Como digo, no me da pena Garzón, no digo ya porque no comparta su
argumentación o presupuestos en estos casos, desde el punto de vista
jurídico, pues son desde luego difícilmente compartibles para quien
tenga una mínima idea. (Otra cosa es que Garzón tenga muchos
simpatizantes que consideren que nunca se le debiese condenar a nada,
con ningún tipo de argumentación, o que las leyes deberían desactivarse
en su presencia; eso es patología sectaria más bien). Garzón llevó
algunas cuestiones—la del franquismo en concreto—con una determinación
de espectáculo y unas piruetas jurídicas realmente atípicas, y uno
podía dudar si había perdido el oremus o si se embarcaba directamente y
de cabeza en una movida mediática encaminada deliberadamente a que se
le expulsase de la judicatura, en plan mártir de la causa. Es un poco
una trayectoria a lo Oscar Wilde—ascendiendo de categoría para
convertirse, de mero ciudadano de a pie, en enxiemplo:
alimentando uno mismo la causa jurídica por la que se le va a
empapelar, porque de algún modo parece que expresa el destino ejemplar
que busca el personaje por razones que quizá hasta a él mismo se le
escapen. Como digo, aquí hay razones para el asombro o la sorpresa,
pero no para la pena—es un hombre encontrando un destino que en cierto
modo iba buscando. (O eso, o es tonto, vamos).

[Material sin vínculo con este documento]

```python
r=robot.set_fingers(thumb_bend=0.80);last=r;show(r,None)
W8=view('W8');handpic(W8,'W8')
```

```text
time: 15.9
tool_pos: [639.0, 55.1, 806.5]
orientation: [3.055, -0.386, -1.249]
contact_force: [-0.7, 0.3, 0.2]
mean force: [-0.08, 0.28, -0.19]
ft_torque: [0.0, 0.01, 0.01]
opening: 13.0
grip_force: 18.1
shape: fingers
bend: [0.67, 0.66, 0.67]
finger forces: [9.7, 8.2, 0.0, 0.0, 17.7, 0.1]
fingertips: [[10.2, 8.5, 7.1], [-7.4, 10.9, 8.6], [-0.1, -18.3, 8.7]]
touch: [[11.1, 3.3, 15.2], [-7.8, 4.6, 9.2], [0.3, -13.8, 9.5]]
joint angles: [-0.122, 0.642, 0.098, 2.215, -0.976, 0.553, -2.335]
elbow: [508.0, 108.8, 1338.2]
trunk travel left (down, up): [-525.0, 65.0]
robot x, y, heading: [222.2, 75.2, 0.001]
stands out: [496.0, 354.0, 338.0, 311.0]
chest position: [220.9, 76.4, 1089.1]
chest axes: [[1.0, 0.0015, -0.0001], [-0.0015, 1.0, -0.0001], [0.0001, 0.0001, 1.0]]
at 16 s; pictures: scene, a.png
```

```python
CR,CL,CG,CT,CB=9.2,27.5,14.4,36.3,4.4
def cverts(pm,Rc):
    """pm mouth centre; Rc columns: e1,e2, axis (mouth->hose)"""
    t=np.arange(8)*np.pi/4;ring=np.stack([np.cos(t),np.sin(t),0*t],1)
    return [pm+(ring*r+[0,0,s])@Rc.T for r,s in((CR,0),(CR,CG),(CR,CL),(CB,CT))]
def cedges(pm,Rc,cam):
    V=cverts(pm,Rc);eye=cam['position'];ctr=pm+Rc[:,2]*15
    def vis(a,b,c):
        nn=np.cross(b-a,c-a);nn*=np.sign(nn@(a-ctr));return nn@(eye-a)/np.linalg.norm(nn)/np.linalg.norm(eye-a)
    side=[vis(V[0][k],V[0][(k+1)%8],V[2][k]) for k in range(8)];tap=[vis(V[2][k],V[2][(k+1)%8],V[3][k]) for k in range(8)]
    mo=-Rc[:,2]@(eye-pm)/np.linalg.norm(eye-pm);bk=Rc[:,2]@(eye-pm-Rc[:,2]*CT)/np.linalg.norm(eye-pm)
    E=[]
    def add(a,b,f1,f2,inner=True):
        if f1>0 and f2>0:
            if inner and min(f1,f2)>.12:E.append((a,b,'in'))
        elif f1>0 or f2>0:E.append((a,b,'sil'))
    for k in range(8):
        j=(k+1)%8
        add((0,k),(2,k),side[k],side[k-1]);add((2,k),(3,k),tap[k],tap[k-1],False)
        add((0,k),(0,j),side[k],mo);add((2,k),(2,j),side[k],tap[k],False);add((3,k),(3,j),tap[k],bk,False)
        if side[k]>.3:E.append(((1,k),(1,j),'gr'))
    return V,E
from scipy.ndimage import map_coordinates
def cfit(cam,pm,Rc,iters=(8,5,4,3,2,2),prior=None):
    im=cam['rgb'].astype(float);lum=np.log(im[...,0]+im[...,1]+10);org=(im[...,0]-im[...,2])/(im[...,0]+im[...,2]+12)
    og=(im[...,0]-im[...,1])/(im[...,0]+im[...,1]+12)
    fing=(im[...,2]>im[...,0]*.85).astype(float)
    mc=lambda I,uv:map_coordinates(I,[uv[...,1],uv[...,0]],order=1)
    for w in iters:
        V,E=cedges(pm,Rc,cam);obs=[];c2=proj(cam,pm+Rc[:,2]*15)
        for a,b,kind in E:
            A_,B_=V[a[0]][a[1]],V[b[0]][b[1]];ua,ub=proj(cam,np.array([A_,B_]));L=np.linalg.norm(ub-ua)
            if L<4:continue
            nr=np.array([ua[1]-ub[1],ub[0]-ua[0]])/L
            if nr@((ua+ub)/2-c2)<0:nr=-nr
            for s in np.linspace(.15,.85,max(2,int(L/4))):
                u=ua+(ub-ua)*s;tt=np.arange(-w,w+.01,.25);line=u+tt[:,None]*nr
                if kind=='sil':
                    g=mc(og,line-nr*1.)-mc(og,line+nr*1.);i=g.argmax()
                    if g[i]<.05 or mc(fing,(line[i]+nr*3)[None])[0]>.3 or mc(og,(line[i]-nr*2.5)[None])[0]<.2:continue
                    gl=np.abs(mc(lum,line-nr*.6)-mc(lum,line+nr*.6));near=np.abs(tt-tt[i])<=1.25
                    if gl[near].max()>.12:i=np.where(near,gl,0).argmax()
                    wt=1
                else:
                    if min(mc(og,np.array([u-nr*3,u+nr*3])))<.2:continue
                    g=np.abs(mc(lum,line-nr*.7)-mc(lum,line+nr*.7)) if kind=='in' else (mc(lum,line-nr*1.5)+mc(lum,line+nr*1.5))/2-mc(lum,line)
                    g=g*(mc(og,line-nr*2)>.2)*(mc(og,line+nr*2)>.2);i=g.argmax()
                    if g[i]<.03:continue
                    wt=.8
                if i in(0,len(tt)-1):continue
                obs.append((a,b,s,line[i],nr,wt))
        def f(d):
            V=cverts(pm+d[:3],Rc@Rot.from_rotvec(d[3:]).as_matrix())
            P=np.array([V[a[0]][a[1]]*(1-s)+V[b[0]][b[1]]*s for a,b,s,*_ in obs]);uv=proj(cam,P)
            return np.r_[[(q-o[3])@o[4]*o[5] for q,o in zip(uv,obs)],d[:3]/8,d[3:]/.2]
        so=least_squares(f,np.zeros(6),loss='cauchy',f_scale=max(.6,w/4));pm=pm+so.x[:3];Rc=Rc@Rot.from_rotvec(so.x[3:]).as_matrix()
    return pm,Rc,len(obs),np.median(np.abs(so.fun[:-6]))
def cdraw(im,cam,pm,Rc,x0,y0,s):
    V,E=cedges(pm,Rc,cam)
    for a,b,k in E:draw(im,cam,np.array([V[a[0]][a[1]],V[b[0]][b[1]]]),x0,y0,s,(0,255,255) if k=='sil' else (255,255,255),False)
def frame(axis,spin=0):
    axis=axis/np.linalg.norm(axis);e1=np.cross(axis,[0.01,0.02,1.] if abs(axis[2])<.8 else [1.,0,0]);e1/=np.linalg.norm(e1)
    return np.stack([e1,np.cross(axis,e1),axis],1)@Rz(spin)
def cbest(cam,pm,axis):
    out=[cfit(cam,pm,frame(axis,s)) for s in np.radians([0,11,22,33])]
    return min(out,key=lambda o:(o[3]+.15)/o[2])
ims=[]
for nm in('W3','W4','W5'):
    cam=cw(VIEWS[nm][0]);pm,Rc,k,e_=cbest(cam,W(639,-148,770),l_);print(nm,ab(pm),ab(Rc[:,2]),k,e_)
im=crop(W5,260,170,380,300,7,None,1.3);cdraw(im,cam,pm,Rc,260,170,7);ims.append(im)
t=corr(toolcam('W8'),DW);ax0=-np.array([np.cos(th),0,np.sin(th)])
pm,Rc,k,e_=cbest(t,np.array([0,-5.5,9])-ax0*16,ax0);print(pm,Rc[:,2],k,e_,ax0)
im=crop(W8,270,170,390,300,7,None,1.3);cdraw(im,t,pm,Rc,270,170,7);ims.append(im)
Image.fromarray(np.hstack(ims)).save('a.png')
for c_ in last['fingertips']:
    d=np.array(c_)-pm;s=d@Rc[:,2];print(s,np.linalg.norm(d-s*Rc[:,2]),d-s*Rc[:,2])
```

Y si digo que no me da pena es porque Garzón hace tiempo que hizo
fortuna con el espectáculo de la justicia, o con la justicia como
espectáculo. Con subvenciones astronómicas que se buscaba para sí con
una red bastante impresentable tirando de hilos de organizaciones
internacionales, políticos y banqueros. Este episodio no es sino un
capítulo más de esa saga: uno que no lo va a desacreditar ante sus incondicionales,
sino todo lo contrario; lo va a justificar y va a ensalzar su imagen, y
lo va a poner una vez más en órbita a dictar cursos millonarios y
conferencias de la jet-set internacional. Su libro (que lo habrá o
habrases) será un best-seller, y si Garzón no se pone al frente de las
ruinas del PSOE, o de un nuevo partido de Indignados, será porque no
quiera. Creo que es un resultado redondo, dentro de lo que cabía
esperar.
El sectarismo que tanto ha contribuido Garzón a avivar, arderá con
llama más viva que nunca. Esto sí es hacer algo por la causa. Y las
puñetas a hacer puñetas, que todos los jueces son unos fascistas si
hemos de creer al Partido de Garzón, y es un club al que es mejor no
pertenecer.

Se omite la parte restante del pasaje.